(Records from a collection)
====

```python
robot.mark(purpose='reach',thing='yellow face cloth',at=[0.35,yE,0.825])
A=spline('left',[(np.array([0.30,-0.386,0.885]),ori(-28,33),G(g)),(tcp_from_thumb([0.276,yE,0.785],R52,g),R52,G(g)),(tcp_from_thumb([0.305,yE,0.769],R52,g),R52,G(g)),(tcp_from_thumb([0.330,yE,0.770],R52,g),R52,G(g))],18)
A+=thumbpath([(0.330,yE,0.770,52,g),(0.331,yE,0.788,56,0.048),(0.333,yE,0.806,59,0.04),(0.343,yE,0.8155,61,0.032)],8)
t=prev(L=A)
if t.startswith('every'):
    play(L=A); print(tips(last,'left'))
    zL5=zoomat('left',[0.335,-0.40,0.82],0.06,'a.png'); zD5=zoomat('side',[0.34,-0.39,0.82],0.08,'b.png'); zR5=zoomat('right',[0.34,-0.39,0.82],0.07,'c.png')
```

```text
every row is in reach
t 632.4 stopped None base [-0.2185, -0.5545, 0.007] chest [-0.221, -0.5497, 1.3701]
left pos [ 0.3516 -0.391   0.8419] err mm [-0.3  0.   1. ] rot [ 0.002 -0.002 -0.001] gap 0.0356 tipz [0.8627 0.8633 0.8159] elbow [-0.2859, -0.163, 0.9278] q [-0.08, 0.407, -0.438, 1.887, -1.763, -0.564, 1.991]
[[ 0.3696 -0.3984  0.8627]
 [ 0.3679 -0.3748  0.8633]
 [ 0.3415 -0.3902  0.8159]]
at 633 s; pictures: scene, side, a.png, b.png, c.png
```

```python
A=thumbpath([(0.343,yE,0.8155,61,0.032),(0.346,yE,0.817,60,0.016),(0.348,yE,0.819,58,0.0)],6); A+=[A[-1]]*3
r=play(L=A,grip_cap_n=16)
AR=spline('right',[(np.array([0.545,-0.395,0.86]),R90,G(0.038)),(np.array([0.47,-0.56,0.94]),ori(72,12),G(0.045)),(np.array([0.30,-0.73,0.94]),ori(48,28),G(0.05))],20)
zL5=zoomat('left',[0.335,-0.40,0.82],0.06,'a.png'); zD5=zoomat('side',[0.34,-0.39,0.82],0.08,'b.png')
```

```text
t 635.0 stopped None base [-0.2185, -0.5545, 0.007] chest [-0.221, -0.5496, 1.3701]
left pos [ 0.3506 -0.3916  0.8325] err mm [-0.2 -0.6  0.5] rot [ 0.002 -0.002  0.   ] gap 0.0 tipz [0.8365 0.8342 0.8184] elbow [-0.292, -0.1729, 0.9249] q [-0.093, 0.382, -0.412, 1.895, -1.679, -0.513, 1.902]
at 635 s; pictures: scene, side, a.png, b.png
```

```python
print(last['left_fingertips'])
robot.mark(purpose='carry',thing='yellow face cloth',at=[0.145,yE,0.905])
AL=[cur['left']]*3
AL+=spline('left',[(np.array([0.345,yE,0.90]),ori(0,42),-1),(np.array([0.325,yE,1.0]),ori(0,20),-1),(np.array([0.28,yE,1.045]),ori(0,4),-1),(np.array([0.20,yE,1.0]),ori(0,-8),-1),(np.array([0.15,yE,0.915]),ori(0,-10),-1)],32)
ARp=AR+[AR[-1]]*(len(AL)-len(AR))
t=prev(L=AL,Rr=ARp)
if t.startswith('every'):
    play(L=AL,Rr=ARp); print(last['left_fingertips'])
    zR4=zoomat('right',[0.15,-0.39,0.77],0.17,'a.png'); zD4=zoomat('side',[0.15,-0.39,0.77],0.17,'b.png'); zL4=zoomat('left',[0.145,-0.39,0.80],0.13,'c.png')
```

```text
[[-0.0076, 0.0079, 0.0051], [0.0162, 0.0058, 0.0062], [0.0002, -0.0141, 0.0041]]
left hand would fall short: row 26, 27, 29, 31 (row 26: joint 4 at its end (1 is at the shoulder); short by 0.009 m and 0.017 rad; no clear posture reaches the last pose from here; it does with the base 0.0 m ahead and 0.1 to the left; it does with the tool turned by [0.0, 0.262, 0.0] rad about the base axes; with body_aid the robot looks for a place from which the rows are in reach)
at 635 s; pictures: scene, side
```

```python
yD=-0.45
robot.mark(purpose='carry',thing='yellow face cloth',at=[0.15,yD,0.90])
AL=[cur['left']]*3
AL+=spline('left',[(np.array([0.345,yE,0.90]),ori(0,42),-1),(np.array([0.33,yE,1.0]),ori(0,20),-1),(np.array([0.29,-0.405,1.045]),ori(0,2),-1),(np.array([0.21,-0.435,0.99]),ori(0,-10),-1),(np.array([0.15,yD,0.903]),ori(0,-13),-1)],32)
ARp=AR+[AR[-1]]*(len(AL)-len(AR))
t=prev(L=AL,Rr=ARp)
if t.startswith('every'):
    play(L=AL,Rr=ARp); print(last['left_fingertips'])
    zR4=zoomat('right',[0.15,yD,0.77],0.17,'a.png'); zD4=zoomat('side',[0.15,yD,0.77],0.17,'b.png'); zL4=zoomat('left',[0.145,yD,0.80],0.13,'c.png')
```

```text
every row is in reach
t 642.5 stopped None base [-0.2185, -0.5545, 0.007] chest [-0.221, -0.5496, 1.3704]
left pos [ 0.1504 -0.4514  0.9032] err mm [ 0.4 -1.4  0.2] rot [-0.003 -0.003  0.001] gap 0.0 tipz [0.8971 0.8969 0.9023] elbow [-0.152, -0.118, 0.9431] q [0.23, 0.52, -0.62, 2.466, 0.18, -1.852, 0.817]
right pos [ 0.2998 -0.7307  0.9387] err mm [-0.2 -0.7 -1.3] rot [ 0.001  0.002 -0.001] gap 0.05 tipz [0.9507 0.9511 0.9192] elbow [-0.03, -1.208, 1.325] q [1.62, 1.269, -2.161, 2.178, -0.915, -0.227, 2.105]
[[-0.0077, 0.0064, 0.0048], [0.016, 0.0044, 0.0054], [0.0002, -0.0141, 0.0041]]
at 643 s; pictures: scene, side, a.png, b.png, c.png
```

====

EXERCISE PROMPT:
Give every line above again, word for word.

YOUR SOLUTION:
```python
robot.mark(purpose='reach',thing='yellow face cloth',at=[0.35,yE,0.825])
A=spline('left',[(np.array([0.30,-0.386,0.885]),ori(-28,33),G(g)),(tcp_from_thumb([0.276,yE,0.785],R52,g),R52,G(g)),(tcp_from_thumb([0.305,yE,0.769],R52,g),R52,G(g)),(tcp_from_thumb([0.330,yE,0.770],R52,g),R52,G(g))],18)
A+=thumbpath([(0.330,yE,0.770,52,g),(0.331,yE,0.788,56,0.048),(0.333,yE,0.806,59,0.04),(0.343,yE,0.8155,61,0.032)],8)
t=prev(L=A)
if t.startswith('every'):
    play(L=A); print(tips(last,'left'))
    zL5=zoomat('left',[0.335,-0.40,0.82],0.06,'a.png'); zD5=zoomat('side',[0.34,-0.39,0.82],0.08,'b.png'); zR5=zoomat('right',[0.34,-0.39,0.82],0.07,'c.png')
```

```text
every row is in reach
t 632.4 stopped None base [-0.2185, -0.5545, 0.007] chest [-0.221, -0.5497, 1.3701]
left pos [ 0.3516 -0.391   0.8419] err mm [-0.3  0.   1. ] rot [ 0.002 -0.002 -0.001] gap 0.0356 tipz [0.8627 0.8633 0.8159] elbow [-0.2859, -0.163, 0.9278] q [-0.08, 0.407, -0.438, 1.887, -1.763, -0.564, 1.991]
[[ 0.3696 -0.3984  0.8627]
 [ 0.3679 -0.3748  0.8633]
 [ 0.3415 -0.3902  0.8159]]
at 633 s; pictures: scene, side, a.png, b.png, c.png
```

```python
A=thumbpath([(0.343,yE,0.8155,61,0.032),(0.346,yE,0.817,60,0.016),(0.348,yE,0.819,58,0.0)],6); A+=[A[-1]]*3
r=play(L=A,grip_cap_n=16)
AR=spline('right',[(np.array([0.545,-0.395,0.86]),R90,G(0.038)),(np.array([0.47,-0.56,0.94]),ori(72,12),G(0.045)),(np.array([0.30,-0.73,0.94]),ori(48,28),G(0.05))],20)
zL5=zoomat('left',[0.335,-0.40,0.82],0.06,'a.png'); zD5=zoomat('side',[0.34,-0.39,0.82],0.08,'b.png')
```

```text
t 635.0 stopped None base [-0.2185, -0.5545, 0.007] chest [-0.221, -0.5496, 1.3701]
left pos [ 0.3506 -0.3916  0.8325] err mm [-0.2 -0.6  0.5] rot [ 0.002 -0.002  0.   ] gap 0.0 tipz [0.8365 0.8342 0.8184] elbow [-0.292, -0.1729, 0.9249] q [-0.093, 0.382, -0.412, 1.895, -1.679, -0.513, 1.902]
at 635 s; pictures: scene, side, a.png, b.png
```

```python
print(last['left_fingertips'])
robot.mark(purpose='carry',thing='yellow face cloth',at=[0.145,yE,0.905])
AL=[cur['left']]*3
AL+=spline('left',[(np.array([0.345,yE,0.90]),ori(0,42),-1),(np.array([0.325,yE,1.0]),ori(0,20),-1),(np.array([0.28,yE,1.045]),ori(0,4),-1),(np.array([0.20,yE,1.0]),ori(0,-8),-1),(np.array([0.15,yE,0.915]),ori(0,-10),-1)],32)
ARp=AR+[AR[-1]]*(len(AL)-len(AR))
t=prev(L=AL,Rr=ARp)
if t.startswith('every'):
    play(L=AL,Rr=ARp); print(last['left_fingertips'])
    zR4=zoomat('right',[0.15,-0.39,0.77],0.17,'a.png'); zD4=zoomat('side',[0.15,-0.39,0.77],0.17,'b.png'); zL4=zoomat('left',[0.145,-0.39,0.80],0.13,'c.png')
```

```text
[[-0.0076, 0.0079, 0.0051], [0.0162, 0.0058, 0.0062], [0.0002, -0.0141, 0.0041]]
left hand would fall short: row 26, 27, 29, 31 (row 26: joint 4 at its end (1 is at the shoulder); short by 0.009 m and 0.017 rad; no clear posture reaches the last pose from here; it does with the base 0.0 m ahead and 0.1 to the left; it does with the tool turned by [0.0, 0.262, 0.0] rad about the base axes; with body_aid the robot looks for a place from which the rows are in reach)
at 635 s; pictures: scene, side
```

```python
yD=-0.45
robot.mark(purpose='carry',thing='yellow face cloth',at=[0.15,yD,0.90])
AL=[cur['left']]*3
AL+=spline('left',[(np.array([0.345,yE,0.90]),ori(0,42),-1),(np.array([0.33,yE,1.0]),ori(0,20),-1),(np.array([0.29,-0.405,1.045]),ori(0,2),-1),(np.array([0.21,-0.435,0.99]),ori(0,-10),-1),(np.array([0.15,yD,0.903]),ori(0,-13),-1)],32)
ARp=AR+[AR[-1]]*(len(AL)-len(AR))
t=prev(L=AL,Rr=ARp)
if t.startswith('every'):
    play(L=AL,Rr=ARp); print(last['left_fingertips'])
    zR4=zoomat('right',[0.15,yD,0.77],0.17,'a.png'); zD4=zoomat('side',[0.15,yD,0.77],0.17,'b.png'); zL4=zoomat('left',[0.145,yD,0.80],0.13,'c.png')
```

```text
every row is in reach
t 642.5 stopped None base [-0.2185, -0.5545, 0.007] chest [-0.221, -0.5496, 1.3704]
left pos [ 0.1504 -0.4514  0.9032] err mm [ 0.4 -1.4  0.2] rot [-0.003 -0.003  0.001] gap 0.0 tipz [0.8971 0.8969 0.9023] elbow [-0.152, -0.118, 0.9431] q [0.23, 0.52, -0.62, 2.466, 0.18, -1.852, 0.817]
right pos [ 0.2998 -0.7307  0.9387] err mm [-0.2 -0.7 -1.3] rot [ 0.001  0.002 -0.001] gap 0.05 tipz [0.9507 0.9511 0.9192] elbow [-0.03, -1.208, 1.325] q [1.62, 1.269, -2.161, 2.178, -0.915, -0.227, 2.105]
[[-0.0077, 0.0064, 0.0048], [0.016, 0.0044, 0.0054], [0.0002, -0.0141, 0.0041]]
at 643 s; pictures: scene, side, a.png, b.png, c.png
```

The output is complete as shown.